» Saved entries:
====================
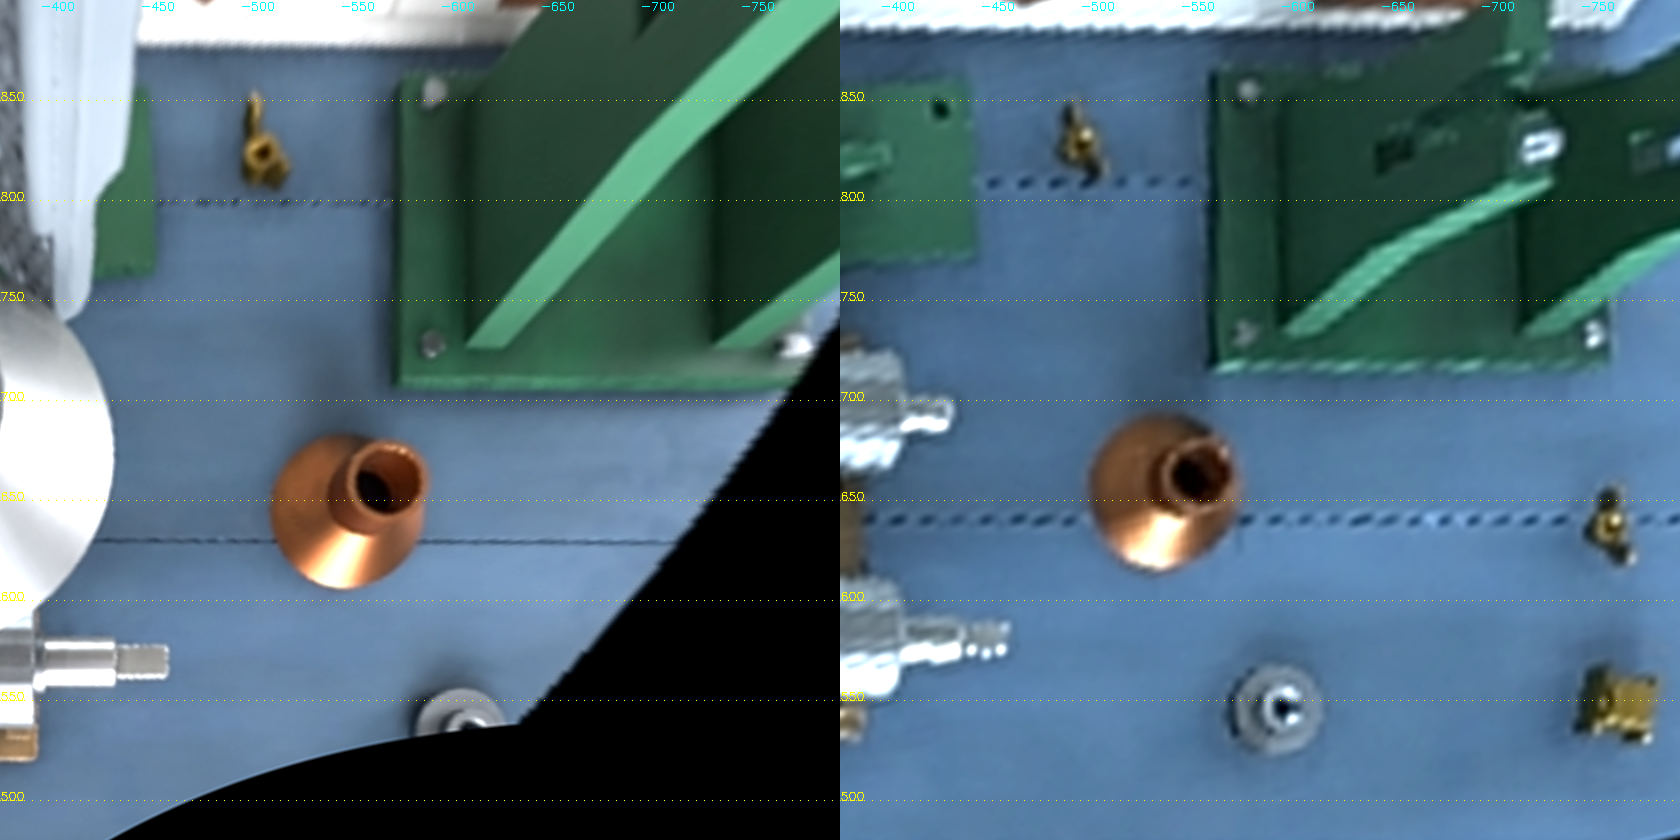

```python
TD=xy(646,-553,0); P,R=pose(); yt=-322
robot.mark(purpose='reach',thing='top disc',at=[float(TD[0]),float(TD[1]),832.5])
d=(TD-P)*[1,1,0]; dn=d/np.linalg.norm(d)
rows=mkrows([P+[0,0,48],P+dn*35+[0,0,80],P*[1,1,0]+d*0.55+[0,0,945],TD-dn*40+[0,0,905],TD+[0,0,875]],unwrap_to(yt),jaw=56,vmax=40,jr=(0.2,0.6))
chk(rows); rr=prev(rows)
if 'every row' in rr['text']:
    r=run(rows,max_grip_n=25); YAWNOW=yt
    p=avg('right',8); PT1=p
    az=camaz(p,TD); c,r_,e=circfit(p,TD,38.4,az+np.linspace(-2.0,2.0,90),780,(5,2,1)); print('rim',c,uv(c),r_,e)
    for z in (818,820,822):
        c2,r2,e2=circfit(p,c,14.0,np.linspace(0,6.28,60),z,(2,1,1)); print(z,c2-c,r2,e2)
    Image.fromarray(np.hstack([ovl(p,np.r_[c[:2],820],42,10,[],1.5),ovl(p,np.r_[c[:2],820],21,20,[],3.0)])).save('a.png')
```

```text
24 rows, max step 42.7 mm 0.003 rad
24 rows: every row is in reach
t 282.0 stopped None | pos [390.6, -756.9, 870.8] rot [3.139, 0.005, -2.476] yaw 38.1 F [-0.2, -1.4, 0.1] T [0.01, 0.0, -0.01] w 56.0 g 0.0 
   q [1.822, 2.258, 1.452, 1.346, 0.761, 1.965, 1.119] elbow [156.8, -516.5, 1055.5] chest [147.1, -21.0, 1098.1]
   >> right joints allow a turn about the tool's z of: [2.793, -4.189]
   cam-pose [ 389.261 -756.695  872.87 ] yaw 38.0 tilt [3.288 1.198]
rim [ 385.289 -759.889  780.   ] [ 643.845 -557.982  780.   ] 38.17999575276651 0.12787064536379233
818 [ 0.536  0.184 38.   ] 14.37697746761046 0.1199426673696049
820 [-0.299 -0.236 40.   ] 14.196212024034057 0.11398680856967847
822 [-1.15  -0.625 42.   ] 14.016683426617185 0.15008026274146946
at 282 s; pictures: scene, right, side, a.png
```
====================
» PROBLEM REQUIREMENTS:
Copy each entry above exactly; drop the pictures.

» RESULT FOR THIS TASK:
```python
TD=xy(646,-553,0); P,R=pose(); yt=-322
robot.mark(purpose='reach',thing='top disc',at=[float(TD[0]),float(TD[1]),832.5])
d=(TD-P)*[1,1,0]; dn=d/np.linalg.norm(d)
rows=mkrows([P+[0,0,48],P+dn*35+[0,0,80],P*[1,1,0]+d*0.55+[0,0,945],TD-dn*40+[0,0,905],TD+[0,0,875]],unwrap_to(yt),jaw=56,vmax=40,jr=(0.2,0.6))
chk(rows); rr=prev(rows)
if 'every row' in rr['text']:
    r=run(rows,max_grip_n=25); YAWNOW=yt
    p=avg('right',8); PT1=p
    az=camaz(p,TD); c,r_,e=circfit(p,TD,38.4,az+np.linspace(-2.0,2.0,90),780,(5,2,1)); print('rim',c,uv(c),r_,e)
    for z in (818,820,822):
        c2,r2,e2=circfit(p,c,14.0,np.linspace(0,6.28,60),z,(2,1,1)); print(z,c2-c,r2,e2)
    Image.fromarray(np.hstack([ovl(p,np.r_[c[:2],820],42,10,[],1.5),ovl(p,np.r_[c[:2],820],21,20,[],3.0)])).save('a.png')
```

```text
24 rows, max step 42.7 mm 0.003 rad
24 rows: every row is in reach
t 282.0 stopped None | pos [390.6, -756.9, 870.8] rot [3.139, 0.005, -2.476] yaw 38.1 F [-0.2, -1.4, 0.1] T [0.01, 0.0, -0.01] w 56.0 g 0.0 
   q [1.822, 2.258, 1.452, 1.346, 0.761, 1.965, 1.119] elbow [156.8, -516.5, 1055.5] chest [147.1, -21.0, 1098.1]
   >> right joints allow a turn about the tool's z of: [2.793, -4.189]
   cam-pose [ 389.261 -756.695  872.87 ] yaw 38.0 tilt [3.288 1.198]
rim [ 385.289 -759.889  780.   ] [ 643.845 -557.982  780.   ] 38.17999575276651 0.12787064536379233
818 [ 0.536  0.184 38.   ] 14.37697746761046 0.1199426673696049
820 [-0.299 -0.236 40.   ] 14.196212024034057 0.11398680856967847
822 [-1.15  -0.625 42.   ] 14.016683426617185 0.15008026274146946
at 282 s; pictures: scene, right, side, a.png
```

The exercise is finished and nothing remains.